If you eat
as directed in the last chapter, it is probable that you will begin to feel
satisfied before you have taken half your usual amount; but stop there, all the
same. No matter how delightfully attractive the dessert, or how tempting the
pie or pudding, do not eat a mouthful of it if you find that your hunger has
been in the least degree assuaged by the other foods you have taken.
Whatever
you eat after your hunger begins to abate is taken to gratify taste and
appetite, not hunger and is not called for by nature at all. It is therefore
excess; mere debauchery, and it cannot fail to work mischief.
This is
a point you will need to watch with nice discrimination, for the habit of
eating purely for sensual gratification is very deeply rooted with most of us.

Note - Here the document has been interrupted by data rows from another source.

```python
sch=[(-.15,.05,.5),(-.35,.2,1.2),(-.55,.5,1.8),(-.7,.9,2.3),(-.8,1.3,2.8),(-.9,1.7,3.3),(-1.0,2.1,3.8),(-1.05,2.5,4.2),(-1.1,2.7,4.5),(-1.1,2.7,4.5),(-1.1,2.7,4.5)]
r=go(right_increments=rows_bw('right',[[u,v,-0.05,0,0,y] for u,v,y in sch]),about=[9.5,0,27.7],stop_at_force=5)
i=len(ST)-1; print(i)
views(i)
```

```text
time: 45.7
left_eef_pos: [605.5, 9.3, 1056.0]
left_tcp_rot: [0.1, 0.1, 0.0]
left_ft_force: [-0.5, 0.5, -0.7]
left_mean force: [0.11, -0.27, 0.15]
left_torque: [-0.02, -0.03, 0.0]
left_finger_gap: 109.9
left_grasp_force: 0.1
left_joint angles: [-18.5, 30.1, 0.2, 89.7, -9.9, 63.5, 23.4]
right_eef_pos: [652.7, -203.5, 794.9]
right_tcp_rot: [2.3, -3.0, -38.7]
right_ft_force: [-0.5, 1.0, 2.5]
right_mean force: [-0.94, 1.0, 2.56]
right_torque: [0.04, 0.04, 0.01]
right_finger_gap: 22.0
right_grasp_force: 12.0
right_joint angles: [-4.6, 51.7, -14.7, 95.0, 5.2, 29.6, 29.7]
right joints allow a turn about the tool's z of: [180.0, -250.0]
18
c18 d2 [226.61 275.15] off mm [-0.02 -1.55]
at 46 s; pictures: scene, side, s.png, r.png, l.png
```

The usual "dessert" of sweet and tempting foods is prepared solely
with a view to inducing people to eat after hunger has been satisfied; and all
the effects are evil.
It is
not that pie and cakes are unwholesome foods; they are usually perfectly
wholesome if eaten to satisfy hunger, and NOT to gratify appetite. If you want
pie, cake, pastry or puddings, it is better to begin your meal with them,
finishing with the plainer and less tasty foods. You will find, however, that
if you eat as directed in the proceeding chapters, the plainest food will soon
come to taste like kingly fare to you; for your sense of taste, like all of
your other senses, will become so acute with the general improvement in your
condition that you will find new delights in common things.
No
glutton ever enjoyed a meal like the man who eats for hunger only, who gets the
most out of every mouthful, and who stops on the instant that he feels the edge
taken from his hunger. The first intimation that hunger is abating is the
signal from the sub-conscious mind that it is time to quit.
The
average person who takes up this plan of living will be greatly surprised to
learn how little food is really required to keep the body in perfect condition.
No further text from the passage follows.